Veel leesplezier

:
'Je moet het doen! Het zal iedereen blijer maken.' Zegt May.
'Nee, juist niet! Je zal iedereen pijn doen. Iedereen verdriet aandoen. Dit helpt niks!' Gilt Noa.
Ik schud mijn hoofd: 'Wat moet ik doen? Jullie zijn mijn beste vrienden. Zorg dat jullie het eens worden. Anders heb ik er niets aan.'
Ik hoor May en Noa zuchten.
Ze roepen tegelijkertijd: 'Ík heb gelijk. Dat weet je.'
'Wie moet ik vertrouwen? May, je hebt mij vaak geholpen, vaker dan Noa. Maar Noa zorgt er altijd voor dat ik én de anderen blij worden.'
'Vertrouw mij.' Zegt May liefdevol.
'Nee, mij. Je weet zelf wat goed voor je is.' Fluistert Noa.
Één enkele traan rolt over mijn wang. 'Als ik het gewoon laat gaan. Er niets aan zal doen, dan is het toch ook goed?'
Ik voel de woede van May en de glimlach van Noa.
May gromt, dat hoor ik niet vaak: 'Je móét het doen. Dat weet je!'
Ik open mijn mond om haar tegen te spreken maar de stem van Noa houdt me tegen: 'Ik wil dat je doet wat je goed lijkt, maar ik zeg je, wat May zegt klopt niet. Jezelf laten verdwijnen maakt niemand gelukkig. Misschien alleen jou. Maar denk ook aan wat je vrienden zullen zeggen en vinden.'
'Die lachen zich dood, dan zijn ze eindelijk van haar af.' Sist May.
Ik sta op en wil bij mijn ruzie makende vrienden weglopen. Maar ze zijn altijd al bij me. 'S ochtends, 's middags en 's avonds.
Altijd. Gewoon altijd.
'Probeer niet bij mij weg te lopen. Je weet dat, dat niet kan.' May gromt alweer.

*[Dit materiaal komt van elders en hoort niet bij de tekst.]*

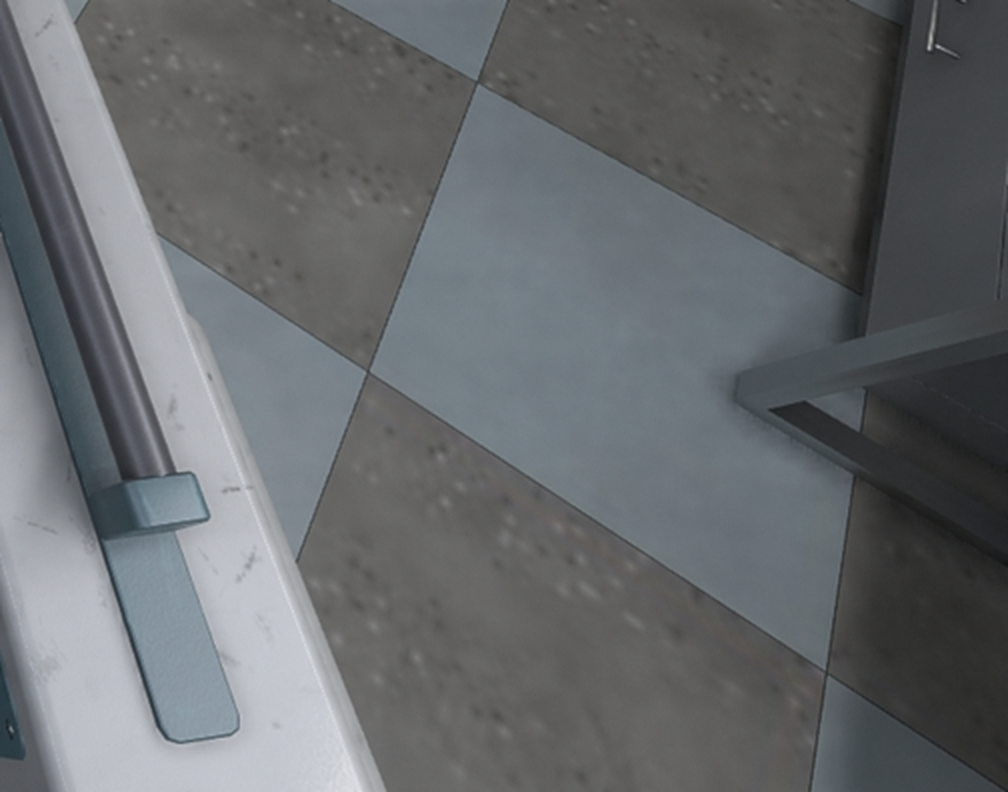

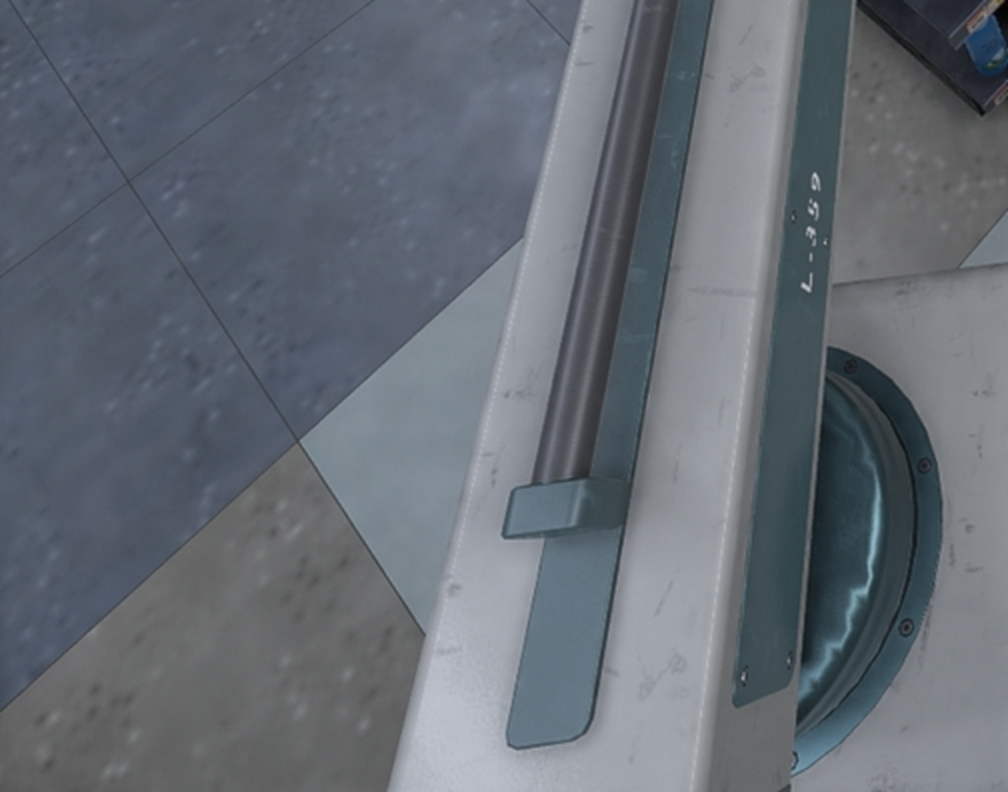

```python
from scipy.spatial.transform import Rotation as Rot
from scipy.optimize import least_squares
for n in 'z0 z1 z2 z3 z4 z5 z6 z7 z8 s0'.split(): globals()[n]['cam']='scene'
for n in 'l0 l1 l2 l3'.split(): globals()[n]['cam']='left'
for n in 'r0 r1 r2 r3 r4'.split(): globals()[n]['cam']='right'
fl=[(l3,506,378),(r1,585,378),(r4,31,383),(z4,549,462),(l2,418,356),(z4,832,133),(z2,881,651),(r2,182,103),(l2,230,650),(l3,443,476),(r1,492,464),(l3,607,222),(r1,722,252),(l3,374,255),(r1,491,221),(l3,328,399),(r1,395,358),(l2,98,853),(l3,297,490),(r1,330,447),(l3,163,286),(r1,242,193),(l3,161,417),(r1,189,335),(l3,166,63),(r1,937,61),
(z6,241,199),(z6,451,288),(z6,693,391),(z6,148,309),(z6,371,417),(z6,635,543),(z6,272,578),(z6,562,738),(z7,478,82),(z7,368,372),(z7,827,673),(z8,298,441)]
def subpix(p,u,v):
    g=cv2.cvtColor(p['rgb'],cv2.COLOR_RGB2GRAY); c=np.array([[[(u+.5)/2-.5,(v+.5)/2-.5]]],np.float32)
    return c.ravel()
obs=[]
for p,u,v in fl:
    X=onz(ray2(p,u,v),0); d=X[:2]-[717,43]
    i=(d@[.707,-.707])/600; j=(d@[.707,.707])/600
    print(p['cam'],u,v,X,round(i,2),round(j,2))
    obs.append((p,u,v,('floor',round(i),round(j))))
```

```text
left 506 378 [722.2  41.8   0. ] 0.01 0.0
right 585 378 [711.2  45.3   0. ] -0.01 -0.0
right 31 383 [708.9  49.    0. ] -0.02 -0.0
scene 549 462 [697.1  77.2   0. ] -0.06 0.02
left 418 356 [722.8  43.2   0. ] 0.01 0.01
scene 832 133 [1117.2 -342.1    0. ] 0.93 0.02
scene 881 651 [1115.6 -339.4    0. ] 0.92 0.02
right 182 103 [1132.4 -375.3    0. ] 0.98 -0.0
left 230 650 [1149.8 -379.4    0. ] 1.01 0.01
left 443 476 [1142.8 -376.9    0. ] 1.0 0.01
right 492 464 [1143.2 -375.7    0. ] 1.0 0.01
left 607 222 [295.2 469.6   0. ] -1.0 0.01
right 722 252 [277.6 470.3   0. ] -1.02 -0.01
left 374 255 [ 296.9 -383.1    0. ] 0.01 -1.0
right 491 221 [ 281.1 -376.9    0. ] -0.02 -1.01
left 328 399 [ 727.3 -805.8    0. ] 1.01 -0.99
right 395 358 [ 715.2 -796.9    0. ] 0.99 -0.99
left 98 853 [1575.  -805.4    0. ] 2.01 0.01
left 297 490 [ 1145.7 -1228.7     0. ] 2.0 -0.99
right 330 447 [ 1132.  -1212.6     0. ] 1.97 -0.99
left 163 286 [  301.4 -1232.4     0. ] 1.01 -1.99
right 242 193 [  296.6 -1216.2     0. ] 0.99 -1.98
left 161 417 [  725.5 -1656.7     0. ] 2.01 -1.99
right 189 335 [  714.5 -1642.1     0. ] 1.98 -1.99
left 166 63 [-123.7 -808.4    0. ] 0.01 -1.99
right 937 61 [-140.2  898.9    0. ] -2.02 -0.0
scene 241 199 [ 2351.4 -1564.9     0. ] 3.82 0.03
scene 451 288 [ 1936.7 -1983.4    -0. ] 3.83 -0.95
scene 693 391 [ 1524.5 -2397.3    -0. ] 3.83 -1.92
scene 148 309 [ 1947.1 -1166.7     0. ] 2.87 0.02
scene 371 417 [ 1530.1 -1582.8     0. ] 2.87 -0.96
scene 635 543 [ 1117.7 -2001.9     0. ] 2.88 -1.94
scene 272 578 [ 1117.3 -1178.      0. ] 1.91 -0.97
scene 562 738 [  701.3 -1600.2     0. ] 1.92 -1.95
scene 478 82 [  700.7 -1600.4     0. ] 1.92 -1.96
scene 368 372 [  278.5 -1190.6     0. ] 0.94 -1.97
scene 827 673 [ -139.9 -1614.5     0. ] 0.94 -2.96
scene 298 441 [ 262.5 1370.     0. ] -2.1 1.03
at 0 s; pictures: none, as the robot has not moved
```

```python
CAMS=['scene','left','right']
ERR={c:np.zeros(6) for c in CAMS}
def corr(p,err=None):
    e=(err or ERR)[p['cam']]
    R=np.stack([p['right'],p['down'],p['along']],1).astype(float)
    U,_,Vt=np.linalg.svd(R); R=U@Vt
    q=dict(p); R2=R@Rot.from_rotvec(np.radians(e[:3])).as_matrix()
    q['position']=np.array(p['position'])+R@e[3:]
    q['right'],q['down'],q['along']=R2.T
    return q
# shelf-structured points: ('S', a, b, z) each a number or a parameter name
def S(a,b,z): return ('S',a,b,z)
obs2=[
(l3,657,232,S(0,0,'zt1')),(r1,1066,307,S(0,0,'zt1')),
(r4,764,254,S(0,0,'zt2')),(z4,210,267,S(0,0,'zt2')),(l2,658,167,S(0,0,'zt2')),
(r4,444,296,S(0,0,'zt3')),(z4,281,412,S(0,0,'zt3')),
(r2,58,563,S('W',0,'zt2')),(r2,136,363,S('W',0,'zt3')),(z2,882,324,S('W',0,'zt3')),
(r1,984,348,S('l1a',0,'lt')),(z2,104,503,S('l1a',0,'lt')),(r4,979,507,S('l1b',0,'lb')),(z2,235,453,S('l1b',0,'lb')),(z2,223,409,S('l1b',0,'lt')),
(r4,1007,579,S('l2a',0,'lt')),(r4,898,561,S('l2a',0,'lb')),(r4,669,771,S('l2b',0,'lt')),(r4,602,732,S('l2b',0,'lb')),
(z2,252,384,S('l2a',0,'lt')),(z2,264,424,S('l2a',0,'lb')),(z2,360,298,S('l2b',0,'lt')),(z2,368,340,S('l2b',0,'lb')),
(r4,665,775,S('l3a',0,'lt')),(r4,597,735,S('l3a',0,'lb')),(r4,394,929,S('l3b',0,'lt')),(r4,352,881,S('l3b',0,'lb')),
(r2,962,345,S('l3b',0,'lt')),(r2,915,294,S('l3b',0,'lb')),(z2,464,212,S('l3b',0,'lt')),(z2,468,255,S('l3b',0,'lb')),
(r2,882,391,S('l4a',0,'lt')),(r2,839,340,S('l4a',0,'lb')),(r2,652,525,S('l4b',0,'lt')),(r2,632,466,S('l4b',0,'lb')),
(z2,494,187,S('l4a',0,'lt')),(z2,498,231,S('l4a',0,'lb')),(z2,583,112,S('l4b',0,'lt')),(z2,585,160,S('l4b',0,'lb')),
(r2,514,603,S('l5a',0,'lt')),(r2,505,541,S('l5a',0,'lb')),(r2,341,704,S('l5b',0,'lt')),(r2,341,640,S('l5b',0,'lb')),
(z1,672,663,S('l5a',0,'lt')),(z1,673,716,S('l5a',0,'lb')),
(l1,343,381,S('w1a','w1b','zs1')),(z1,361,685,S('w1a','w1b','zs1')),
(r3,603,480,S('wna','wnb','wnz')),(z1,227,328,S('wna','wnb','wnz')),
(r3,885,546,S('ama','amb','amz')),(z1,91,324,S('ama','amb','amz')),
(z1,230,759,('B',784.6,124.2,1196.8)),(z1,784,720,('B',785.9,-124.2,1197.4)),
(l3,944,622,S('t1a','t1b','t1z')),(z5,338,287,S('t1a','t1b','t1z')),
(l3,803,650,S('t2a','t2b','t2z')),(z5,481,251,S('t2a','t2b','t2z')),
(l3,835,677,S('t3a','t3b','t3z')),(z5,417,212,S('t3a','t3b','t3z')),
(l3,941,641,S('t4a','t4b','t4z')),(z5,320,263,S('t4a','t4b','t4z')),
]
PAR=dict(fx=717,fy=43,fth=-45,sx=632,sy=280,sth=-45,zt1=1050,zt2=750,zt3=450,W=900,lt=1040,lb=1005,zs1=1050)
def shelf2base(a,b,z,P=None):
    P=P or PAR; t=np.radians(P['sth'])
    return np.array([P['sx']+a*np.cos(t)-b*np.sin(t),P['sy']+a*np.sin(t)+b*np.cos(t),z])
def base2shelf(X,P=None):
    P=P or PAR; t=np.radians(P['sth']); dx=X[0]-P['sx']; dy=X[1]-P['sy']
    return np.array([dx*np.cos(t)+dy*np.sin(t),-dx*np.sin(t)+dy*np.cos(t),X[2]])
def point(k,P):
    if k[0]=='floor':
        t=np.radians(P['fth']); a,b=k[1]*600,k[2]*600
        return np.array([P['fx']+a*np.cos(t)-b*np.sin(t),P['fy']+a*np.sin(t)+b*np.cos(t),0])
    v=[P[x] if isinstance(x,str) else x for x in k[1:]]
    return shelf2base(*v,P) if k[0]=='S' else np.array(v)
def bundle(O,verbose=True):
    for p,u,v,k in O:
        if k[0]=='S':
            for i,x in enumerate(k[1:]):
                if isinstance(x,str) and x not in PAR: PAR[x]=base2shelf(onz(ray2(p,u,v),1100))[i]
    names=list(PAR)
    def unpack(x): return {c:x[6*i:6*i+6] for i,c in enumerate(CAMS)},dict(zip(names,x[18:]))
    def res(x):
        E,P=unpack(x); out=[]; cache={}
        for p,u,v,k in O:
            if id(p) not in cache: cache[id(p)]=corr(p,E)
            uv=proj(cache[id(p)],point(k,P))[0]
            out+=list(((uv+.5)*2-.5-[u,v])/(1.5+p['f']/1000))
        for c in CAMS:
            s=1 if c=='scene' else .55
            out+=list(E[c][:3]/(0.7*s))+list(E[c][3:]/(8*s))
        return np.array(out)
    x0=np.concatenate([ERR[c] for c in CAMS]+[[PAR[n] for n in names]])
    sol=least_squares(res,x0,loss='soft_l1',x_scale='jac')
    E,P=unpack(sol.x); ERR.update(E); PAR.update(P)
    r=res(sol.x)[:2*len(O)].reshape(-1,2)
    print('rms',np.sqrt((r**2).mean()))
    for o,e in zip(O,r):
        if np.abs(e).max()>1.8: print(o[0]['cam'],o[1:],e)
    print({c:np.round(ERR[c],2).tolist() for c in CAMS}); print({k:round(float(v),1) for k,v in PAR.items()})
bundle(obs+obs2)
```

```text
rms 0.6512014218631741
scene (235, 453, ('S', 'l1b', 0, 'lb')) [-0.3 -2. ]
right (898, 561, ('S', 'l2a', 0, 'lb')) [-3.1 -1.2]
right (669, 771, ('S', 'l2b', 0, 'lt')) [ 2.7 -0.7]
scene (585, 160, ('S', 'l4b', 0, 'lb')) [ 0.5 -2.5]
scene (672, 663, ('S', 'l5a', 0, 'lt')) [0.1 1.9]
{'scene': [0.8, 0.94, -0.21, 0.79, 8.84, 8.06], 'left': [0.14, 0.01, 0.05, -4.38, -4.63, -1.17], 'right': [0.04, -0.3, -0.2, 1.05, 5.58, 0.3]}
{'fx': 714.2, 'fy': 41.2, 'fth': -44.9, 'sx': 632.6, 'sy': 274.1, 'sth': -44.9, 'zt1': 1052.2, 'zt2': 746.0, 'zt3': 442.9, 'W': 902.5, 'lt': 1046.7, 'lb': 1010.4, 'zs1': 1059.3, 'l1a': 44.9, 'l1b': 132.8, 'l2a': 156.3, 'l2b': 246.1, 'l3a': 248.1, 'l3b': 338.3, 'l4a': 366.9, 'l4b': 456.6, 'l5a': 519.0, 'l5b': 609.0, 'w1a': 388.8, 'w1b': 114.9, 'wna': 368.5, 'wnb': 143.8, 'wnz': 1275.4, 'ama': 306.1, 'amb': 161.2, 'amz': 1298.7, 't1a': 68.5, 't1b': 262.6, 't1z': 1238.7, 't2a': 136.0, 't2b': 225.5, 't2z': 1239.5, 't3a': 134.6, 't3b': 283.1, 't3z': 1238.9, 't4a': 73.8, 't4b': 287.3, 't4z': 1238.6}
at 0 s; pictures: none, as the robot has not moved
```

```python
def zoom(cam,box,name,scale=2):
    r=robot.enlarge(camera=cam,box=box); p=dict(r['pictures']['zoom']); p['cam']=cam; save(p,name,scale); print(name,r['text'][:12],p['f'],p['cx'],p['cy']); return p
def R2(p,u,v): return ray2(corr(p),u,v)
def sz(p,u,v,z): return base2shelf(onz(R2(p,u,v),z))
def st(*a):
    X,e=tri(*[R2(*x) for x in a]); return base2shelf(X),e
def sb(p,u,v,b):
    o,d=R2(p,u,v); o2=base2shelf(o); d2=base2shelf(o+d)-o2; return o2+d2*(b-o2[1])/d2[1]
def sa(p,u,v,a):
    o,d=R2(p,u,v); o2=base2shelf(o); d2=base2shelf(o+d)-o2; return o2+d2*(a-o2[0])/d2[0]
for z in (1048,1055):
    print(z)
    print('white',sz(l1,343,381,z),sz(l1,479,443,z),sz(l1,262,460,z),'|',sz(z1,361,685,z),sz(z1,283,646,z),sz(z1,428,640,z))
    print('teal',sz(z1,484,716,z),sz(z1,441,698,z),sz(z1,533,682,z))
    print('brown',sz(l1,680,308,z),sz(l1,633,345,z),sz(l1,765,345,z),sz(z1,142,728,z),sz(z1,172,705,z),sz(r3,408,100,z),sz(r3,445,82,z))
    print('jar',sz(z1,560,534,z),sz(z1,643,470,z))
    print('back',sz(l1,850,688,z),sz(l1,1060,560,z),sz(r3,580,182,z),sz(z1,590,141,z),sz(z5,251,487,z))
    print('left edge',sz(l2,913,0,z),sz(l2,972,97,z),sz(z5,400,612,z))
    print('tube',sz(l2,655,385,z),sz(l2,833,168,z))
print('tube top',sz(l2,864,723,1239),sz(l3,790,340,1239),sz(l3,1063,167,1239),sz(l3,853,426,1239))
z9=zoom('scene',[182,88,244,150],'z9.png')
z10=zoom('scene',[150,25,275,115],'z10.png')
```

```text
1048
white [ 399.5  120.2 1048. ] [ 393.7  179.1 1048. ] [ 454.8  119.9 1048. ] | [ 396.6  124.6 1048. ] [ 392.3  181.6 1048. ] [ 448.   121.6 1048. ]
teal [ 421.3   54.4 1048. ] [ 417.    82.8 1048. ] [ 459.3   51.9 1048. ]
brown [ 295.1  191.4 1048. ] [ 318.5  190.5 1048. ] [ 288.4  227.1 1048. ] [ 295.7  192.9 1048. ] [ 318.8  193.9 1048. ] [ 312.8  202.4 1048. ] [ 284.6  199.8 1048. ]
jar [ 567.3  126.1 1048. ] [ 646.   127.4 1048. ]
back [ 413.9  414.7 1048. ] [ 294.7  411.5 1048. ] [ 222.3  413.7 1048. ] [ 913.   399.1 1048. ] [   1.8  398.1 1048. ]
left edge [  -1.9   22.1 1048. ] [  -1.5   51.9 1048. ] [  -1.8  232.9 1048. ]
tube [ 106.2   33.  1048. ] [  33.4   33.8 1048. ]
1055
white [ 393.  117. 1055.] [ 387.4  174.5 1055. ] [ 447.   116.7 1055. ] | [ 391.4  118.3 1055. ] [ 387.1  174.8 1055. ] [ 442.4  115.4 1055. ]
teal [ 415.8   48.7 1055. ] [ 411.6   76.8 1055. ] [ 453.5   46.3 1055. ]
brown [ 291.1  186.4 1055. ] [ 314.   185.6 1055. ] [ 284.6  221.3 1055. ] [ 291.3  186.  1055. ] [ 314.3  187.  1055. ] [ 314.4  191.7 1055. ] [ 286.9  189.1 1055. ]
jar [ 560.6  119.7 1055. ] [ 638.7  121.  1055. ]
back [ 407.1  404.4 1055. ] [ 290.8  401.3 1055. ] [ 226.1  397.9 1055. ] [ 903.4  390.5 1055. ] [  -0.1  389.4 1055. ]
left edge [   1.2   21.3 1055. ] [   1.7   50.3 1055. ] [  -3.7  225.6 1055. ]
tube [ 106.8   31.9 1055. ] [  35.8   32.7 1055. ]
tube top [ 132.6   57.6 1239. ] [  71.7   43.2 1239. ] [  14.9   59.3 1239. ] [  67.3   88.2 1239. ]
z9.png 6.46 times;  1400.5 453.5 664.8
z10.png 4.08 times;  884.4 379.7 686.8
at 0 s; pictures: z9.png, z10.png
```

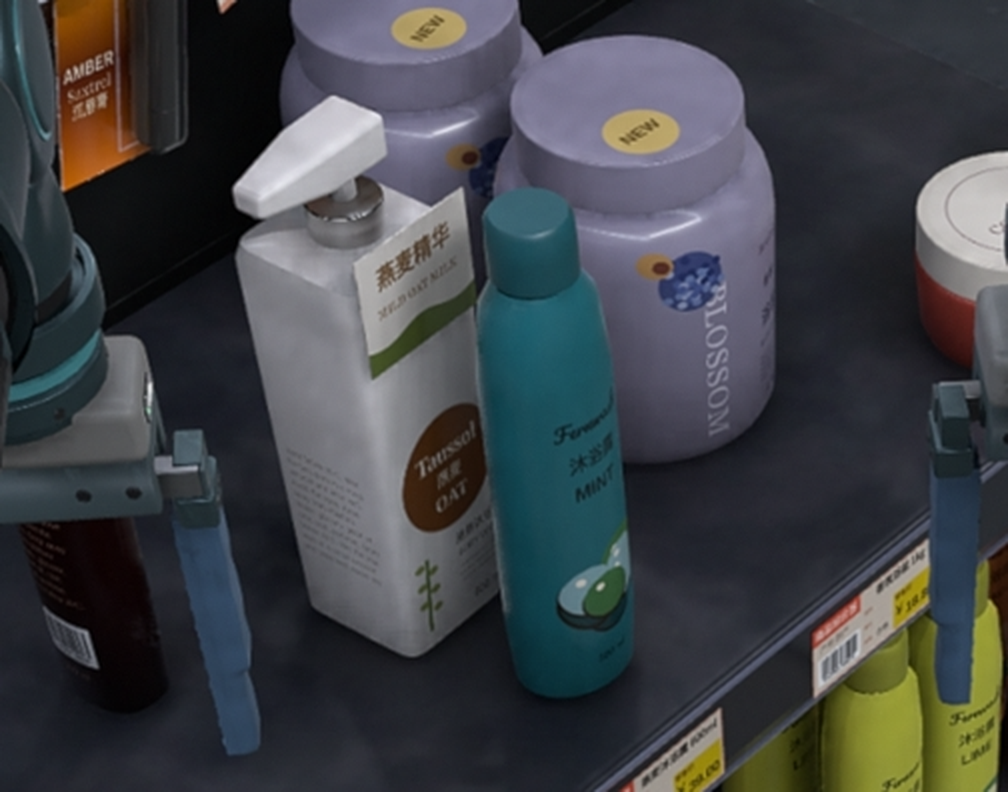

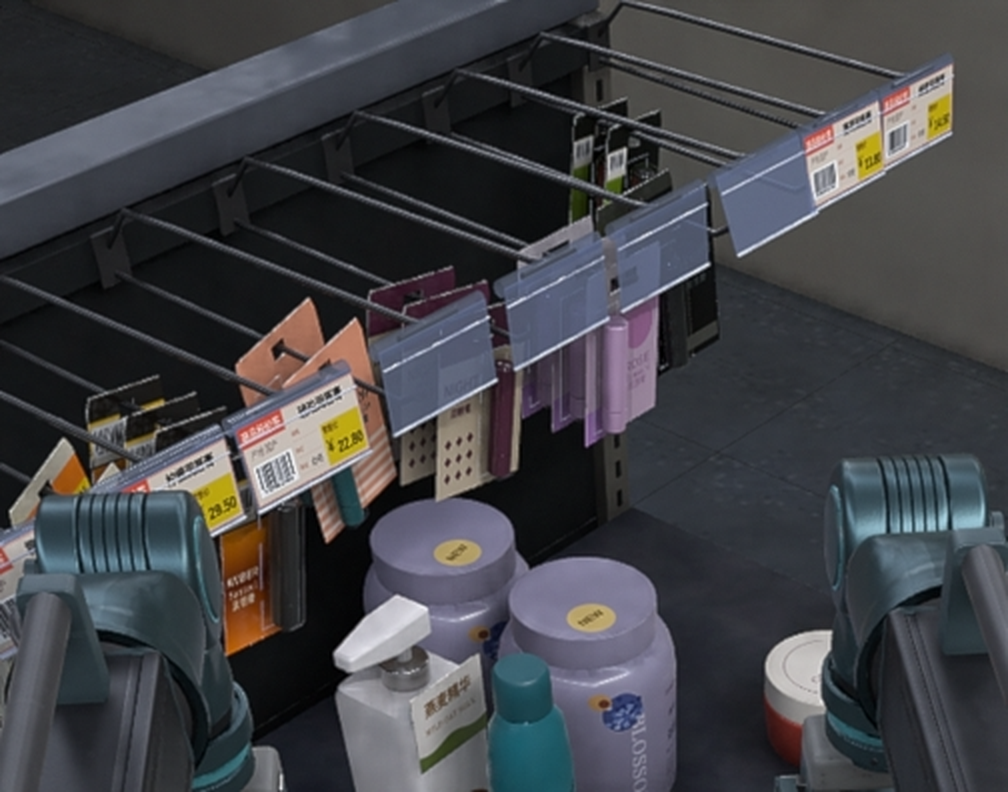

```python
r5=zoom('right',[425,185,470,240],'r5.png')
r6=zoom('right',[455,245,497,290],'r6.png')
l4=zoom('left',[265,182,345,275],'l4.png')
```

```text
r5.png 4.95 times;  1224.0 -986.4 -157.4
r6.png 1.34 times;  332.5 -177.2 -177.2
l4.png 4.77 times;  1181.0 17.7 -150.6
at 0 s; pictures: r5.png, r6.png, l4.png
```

'Doe alleen wat goed voelt.' Brengt Noa uit.
'Ga weg! Ga weg bij mij! Laat me alleen...' De tranen stromen over mijn wangen, 'Laat me eens alleen. Ik wil jullie niet bij me hebben.'
Die laatste zin komt er schreeuwend uit. De deur wordt met een ruk opengetrokken. Daar, in de deuropening, staat een in wit geklede man.
Hij is één van die vele die me proberen hier weg te krijgen. Maar ik wil niet. Ik wil dat ze Noa en May bij me weghalen. Met dat kalmeringsspul.
'Zijn ze er weer?' Vraagt de man met medelijden.
'Ja.' Ik knik heftig.
Mijn tranen vliegen in het rond.
'Waarom willen ze niet weg? Waarom laten ze me niet met rust?' Ik gil het uit.
'Schizofrenie gaat niet zo makkelijk weg. Waarschijnlijk nooit meer.'
Mijn mond valt open.
May heeft gelijk. Ik ben gestoord.
Per ongelijk heb ik dat laatste gezegd.
'Dat willen ze je laten geloven. Maar, we gaan proberen ze uit je hoofd te krijgen.'
'Dat lukt hem niet! Dat mag niet!' Sist May.
'Hopelijk wel. Dat is het beste voor Lyra.' Zegt Noa.
Ik voel hun tranen zich vermengen met die van mij.